Enhanced flexible optoelectronic devices by controlling the wettability of an organic bifacial interlayer

Solution-processed flexible organic optoelectronic devices have great potential as low-cost organic photovoltaics for energy harvesting, and in organic light-emitting diodes as a lighting source. However, a major challenge for improving device performance and stability is the different interfacial characteristics of the hydrophobic organic layers and hydrophilic transparent electrodes, particularly for flexible devices. Surface wetting controlled interfacial engineering can provide a useful method to develop highly efficient flexible organic devices. Here, an unsaturated fatty acid-modified ethoxylated polyethyleneimine organic interfacial layer is designed, which is hydrophobic or hydrophilic on different interfaces. This interlayer results in a power conversion efficiency of 10.57% for rigid and 9.04% for flexible photovoltaic devices. Furthermore, the long-term air storage stability for 250 h is substantially improved, retaining 87.75% efficiency without encapsulation, due to the wettability driven improvement of the optical and electronic properties of the cathode interfacial layer.
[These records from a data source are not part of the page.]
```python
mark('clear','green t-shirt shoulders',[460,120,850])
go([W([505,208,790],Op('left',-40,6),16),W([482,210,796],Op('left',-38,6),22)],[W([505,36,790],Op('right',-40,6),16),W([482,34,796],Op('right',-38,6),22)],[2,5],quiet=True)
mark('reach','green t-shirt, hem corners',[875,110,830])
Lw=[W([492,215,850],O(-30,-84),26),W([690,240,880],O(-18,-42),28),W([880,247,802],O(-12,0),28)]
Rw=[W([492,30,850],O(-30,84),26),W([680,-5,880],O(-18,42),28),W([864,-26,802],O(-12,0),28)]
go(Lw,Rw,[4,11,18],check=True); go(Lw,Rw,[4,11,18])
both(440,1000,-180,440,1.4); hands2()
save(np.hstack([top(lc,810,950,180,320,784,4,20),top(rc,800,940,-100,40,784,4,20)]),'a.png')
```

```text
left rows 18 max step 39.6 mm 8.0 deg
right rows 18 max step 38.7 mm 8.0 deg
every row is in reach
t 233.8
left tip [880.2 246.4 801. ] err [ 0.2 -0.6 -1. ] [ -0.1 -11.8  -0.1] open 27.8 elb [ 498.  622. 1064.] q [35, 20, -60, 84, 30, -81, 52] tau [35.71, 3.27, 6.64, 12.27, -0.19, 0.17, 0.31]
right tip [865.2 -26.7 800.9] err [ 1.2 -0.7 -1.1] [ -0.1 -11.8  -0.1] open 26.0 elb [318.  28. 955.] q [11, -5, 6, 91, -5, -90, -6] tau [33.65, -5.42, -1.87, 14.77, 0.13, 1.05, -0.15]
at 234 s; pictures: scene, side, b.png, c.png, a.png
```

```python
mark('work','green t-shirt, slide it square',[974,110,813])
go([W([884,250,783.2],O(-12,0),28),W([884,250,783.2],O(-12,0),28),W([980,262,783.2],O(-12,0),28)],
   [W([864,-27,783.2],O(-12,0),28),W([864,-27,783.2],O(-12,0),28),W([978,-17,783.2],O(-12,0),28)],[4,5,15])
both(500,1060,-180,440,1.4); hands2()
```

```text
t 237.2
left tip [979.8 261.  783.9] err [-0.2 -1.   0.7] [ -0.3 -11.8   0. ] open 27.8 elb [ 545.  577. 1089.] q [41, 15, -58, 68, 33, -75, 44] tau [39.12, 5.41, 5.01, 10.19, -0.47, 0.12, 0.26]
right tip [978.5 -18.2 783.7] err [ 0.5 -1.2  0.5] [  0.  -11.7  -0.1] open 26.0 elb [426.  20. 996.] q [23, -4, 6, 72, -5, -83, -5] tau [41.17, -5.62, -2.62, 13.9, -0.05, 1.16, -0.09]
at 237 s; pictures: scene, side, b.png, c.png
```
The performance of organic light emitting diodes also benefitted from the interlayer. This study provides a strategy to simultaneously improve efficiency and stability by controlling the wettability of the interfacial layer. A challenge for optoelectronic devices is the differing wettability of the organic active layer and transparent electrodes. Here, an organic interlayer which is hydrophilic or hydrophobic on each side enhances the performance of organic photovoltaic devices, and organic light emitting diodes.